We all know the story of Icarus, that reckless young man who ignored his father’s warning and flew too close to the sun. Brian Greene has updated that classic tale, giving it a decidedly 21st-century spin.
In Icarus at the Edge of Time, we meet another young man. The great-grandson of an adventurer and explorer, this Icarus is part of a group of space travelers who have set out on a twenty-five-trillion-mile journey to the Proxima system. Icarus will not live to see Proxima – it will be the fifth generation of the original spacefarers who finally complete the journey.
When the expedition discovers a black hole along the way, this Icarus finds it too tempting to resist. Despite the warning of his father and others, and just like the original daredevil, young Icarus flies much too close to that powerful phenomenon.
While the earlier story is a cautionary tale, Icarus at the Edge of Time has a not-entirely sad ending. This one is more a tale of education, delivered by a professor of mathematics and physics at Columbia University. Greene is the author of The Elegant Universe (for which he received a Pulitzer nomination) and The Fabric of the Cosmos, which both explore areas of quantum physics in an intelligent yet reader-friendly fashion.

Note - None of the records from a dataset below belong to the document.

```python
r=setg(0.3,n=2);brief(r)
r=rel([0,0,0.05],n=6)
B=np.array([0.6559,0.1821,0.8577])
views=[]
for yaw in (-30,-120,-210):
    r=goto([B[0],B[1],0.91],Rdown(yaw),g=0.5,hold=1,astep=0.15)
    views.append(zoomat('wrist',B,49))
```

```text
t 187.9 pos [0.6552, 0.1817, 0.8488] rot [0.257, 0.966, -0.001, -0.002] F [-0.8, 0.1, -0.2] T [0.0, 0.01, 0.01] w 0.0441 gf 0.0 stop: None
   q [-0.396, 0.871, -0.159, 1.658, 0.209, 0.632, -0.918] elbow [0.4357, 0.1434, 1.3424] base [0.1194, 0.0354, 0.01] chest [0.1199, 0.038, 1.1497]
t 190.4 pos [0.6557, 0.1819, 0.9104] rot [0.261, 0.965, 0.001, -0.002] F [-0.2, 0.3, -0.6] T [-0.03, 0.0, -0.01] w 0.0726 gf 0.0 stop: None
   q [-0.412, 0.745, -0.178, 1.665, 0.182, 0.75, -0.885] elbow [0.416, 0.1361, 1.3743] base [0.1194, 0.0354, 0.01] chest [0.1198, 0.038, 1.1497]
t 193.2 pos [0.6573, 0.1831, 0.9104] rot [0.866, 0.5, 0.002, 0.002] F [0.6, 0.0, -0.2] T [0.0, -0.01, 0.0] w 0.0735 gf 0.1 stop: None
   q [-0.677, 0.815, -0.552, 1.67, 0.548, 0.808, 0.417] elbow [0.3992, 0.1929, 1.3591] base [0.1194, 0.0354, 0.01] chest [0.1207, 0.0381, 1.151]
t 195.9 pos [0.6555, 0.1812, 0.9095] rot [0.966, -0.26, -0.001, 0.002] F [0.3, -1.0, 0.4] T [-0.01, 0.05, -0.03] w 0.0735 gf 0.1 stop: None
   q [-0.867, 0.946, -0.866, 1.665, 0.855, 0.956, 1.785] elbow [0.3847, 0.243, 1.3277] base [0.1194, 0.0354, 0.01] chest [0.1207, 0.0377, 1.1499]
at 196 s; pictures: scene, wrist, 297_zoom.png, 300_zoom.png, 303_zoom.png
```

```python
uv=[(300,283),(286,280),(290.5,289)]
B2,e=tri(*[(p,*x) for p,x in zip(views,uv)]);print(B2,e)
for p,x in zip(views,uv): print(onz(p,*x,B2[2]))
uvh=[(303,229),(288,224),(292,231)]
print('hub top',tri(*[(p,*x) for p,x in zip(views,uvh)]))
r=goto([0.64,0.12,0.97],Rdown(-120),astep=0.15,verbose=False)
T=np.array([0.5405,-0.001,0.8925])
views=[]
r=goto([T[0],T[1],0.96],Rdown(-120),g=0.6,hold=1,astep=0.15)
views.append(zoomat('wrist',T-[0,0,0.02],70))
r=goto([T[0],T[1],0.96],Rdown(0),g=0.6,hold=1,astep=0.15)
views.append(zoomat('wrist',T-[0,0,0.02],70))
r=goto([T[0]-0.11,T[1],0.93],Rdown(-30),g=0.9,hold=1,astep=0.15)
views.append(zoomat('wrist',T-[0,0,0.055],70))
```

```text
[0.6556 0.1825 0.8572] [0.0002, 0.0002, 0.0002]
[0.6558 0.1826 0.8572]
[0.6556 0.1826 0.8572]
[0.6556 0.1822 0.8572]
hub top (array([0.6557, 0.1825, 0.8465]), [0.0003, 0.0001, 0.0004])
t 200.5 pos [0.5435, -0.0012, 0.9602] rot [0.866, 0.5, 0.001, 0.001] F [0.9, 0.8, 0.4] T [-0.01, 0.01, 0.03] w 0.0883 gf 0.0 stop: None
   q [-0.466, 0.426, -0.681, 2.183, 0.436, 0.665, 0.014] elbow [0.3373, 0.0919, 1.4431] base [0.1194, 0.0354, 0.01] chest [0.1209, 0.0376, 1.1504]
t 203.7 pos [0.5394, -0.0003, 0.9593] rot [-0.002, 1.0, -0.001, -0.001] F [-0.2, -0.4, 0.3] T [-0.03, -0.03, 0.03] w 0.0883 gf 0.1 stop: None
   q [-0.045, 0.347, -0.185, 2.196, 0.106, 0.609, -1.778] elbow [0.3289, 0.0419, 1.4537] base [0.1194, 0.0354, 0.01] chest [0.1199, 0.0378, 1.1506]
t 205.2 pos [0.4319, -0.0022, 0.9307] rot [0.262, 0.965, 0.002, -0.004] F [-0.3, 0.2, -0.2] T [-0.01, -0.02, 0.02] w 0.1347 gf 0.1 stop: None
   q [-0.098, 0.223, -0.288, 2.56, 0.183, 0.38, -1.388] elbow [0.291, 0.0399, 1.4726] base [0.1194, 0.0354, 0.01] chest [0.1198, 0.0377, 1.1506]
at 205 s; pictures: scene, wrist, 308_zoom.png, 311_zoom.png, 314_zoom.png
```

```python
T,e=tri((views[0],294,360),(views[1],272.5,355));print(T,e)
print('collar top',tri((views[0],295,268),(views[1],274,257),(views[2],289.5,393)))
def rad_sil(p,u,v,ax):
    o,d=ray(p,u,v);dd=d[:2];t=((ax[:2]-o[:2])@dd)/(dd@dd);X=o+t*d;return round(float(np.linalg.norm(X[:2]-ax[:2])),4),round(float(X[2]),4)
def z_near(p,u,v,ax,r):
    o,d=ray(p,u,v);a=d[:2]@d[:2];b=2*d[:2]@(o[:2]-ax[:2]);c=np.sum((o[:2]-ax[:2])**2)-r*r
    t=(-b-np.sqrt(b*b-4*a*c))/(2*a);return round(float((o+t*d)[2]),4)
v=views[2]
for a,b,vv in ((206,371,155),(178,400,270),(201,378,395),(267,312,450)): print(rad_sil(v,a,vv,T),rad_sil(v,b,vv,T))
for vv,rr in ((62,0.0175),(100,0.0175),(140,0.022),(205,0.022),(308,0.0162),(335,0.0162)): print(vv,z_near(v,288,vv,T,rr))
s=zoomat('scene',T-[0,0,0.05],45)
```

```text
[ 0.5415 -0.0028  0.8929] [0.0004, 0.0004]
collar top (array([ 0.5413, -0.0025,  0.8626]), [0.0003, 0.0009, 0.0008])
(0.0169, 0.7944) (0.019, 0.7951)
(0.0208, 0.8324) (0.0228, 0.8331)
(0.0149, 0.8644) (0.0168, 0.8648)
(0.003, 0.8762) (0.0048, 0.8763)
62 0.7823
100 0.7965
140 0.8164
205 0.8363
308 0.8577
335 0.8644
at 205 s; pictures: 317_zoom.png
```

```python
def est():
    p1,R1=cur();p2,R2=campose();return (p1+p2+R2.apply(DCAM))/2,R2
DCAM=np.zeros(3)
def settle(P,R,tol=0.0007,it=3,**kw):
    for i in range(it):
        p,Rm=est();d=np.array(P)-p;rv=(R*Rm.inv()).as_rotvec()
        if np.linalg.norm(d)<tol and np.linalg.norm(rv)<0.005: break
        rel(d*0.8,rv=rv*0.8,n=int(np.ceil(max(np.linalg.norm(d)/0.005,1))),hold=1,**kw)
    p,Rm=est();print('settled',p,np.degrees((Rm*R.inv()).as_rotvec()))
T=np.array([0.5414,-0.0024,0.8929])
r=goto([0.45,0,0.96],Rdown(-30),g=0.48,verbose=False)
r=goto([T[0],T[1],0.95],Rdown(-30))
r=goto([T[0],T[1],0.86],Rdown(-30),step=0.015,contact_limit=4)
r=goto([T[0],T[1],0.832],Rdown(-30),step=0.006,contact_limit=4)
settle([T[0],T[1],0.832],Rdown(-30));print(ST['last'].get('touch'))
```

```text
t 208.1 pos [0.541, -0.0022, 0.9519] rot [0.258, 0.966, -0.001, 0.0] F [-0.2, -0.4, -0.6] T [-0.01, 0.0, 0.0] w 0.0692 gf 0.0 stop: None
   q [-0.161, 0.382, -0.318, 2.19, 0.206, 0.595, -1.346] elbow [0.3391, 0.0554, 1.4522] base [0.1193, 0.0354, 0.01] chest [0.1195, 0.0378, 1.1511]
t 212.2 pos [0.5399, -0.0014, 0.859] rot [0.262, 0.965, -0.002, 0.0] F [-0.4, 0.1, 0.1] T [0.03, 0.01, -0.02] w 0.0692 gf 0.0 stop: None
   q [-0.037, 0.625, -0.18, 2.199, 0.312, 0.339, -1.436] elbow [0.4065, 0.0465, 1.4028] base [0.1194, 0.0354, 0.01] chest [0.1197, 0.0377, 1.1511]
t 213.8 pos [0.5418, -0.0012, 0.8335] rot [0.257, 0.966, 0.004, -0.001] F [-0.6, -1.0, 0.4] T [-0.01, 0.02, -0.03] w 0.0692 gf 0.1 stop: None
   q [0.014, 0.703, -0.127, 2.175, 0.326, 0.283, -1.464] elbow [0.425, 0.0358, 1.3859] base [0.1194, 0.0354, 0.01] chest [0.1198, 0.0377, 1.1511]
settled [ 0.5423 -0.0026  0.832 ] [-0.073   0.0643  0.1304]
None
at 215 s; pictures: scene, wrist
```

Now Greene has taken his passion for science and his understanding of human nature to a new genre. While written with young readers in mind, this board book uses beautiful graphics and clever design to engage the eye, as well as an emotional element within the story itself to engage the heart. All the while, Greene is teaching us the fundamentals about black holes – those fascinating and mysterious regions of space where gravity is so powerful that not even light can escape its grasp.
A brief explanation of black holes is included, along with a collection of illustrations depicting nebulas, other galaxies, and a glorious photograph of our own earth. Space exploration enthusiasts of any age would be glad to add Icarus at the Edge of Time to their collections, and who knows – this may become another of those classic tales that is repeated generation after generation.